How to Calculate Annualized Return

  1. Determine your initial investment amount and current (or final) value.
  2. Calculate the total return: (Final Value - Initial) / Initial.
  3. Determine the holding period in years (can include fractions).
  4. Apply the annualized return formula: (Final/Initial)^(1/years) - 1.
  5. Multiply by 100 to express as a percentage.

Formula

Annualized Return = (Final Value / Initial Investment)^(1/years) - 1 Total Return = (Final Value - Initial Investment) / Initial Investment Also known as CAGR (Compound Annual Growth Rate): CAGR = (Ending Value / Beginning Value)^(1/n) - 1 Where n = number of years

Example

You invested $10,000 five years ago and it is now worth $18,000:

Initial Investment = $10,000 Final Value = $18,000 Holding Period = 5 years Total Return = ($18,000 - $10,000) / $10,000 = 80% Total Gain = $8,000 Annualized Return = ($18,000 / $10,000)^(1/5) - 1 = (1.80)^(0.20) - 1 = 1.1247 - 1 = 0.1247 = 12.47% This means your investment grew at an equivalent rate of 12.47% per year.

Annualized Return Reference Table

Total Return3 Years5 Years7 Years10 Years
20%6.27%3.71%2.64%1.84%
30%9.14%5.39%3.82%2.66%
50%14.47%8.45%5.96%4.14%
75%20.51%11.84%8.32%5.76%
100%25.99%14.87%10.41%7.18%
150%35.72%20.11%13.99%9.60%
200%44.22%24.57%16.99%11.61%
300%58.74%31.95%21.90%14.87%
500%81.71%43.10%29.17%19.62%

Frequently Asked Questions

What is annualized return?

Annualized return is the geometric average amount of money earned by an investment each year over a given time period. It smooths out the volatility and shows what constant annual rate would produce the same total return.

Is annualized return the same as CAGR?

Yes, annualized return and CAGR (Compound Annual Growth Rate) are the same concept. Both calculate the constant annual rate that would grow an initial value to a final value over a specific period.

Why not just divide total return by years?
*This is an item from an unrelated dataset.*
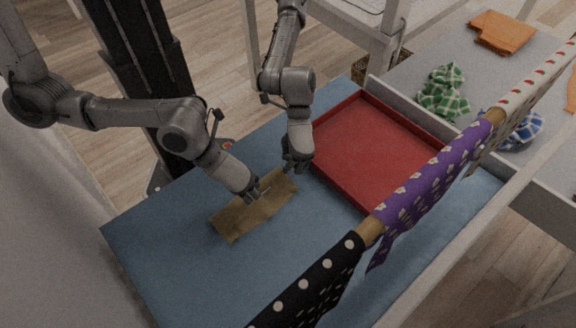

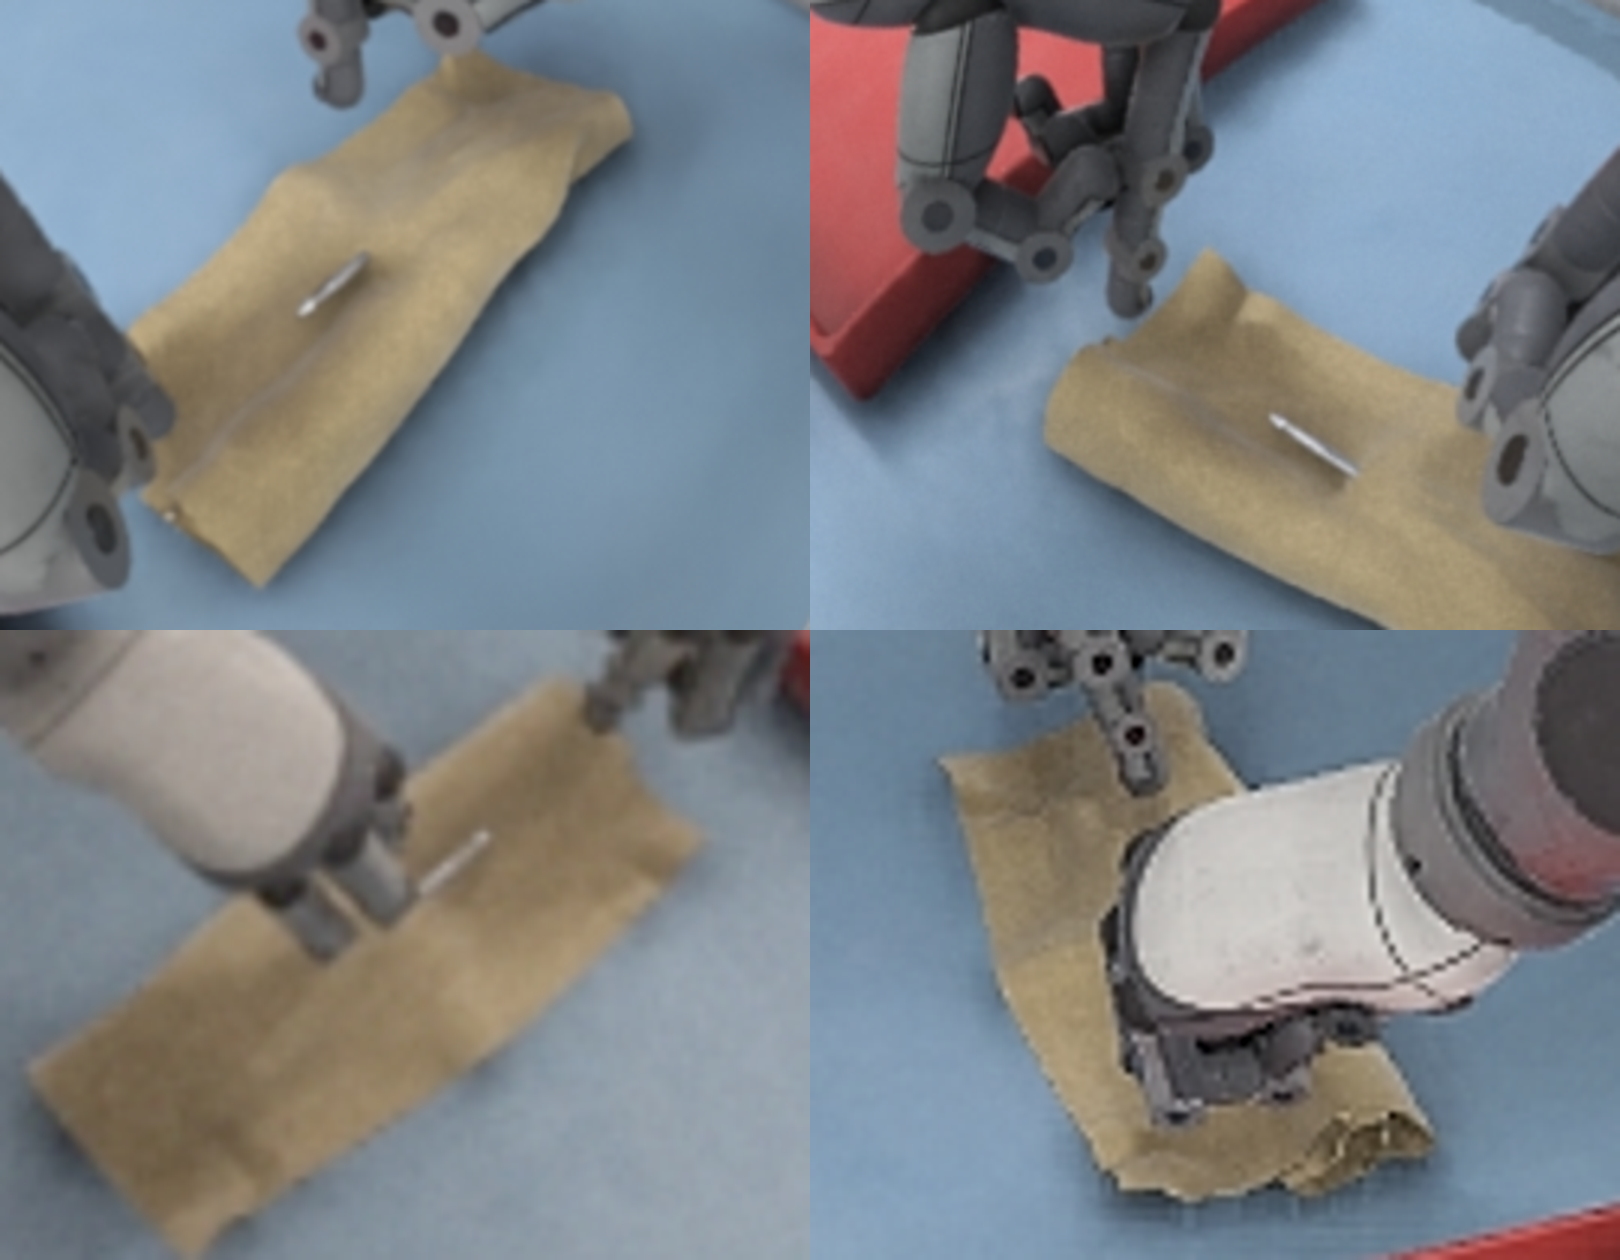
Simple division gives the average annual return, which ignores compounding. An 80% total return over 5 years is not 16% per year because compounding means each year's growth builds on the previous year. The true annualized return is 12.47%.

What is a good annualized return?

The S&P 500 has historically returned about 10% annualized (7% after inflation). Returns above 10% are considered good, above 15% excellent. Bond returns typically range 3-6% annualized.

Does this account for dividends?

If you include reinvested dividends in your final value, then yes. Otherwise, use the rate of return calculator which has a separate field for income received during the holding period.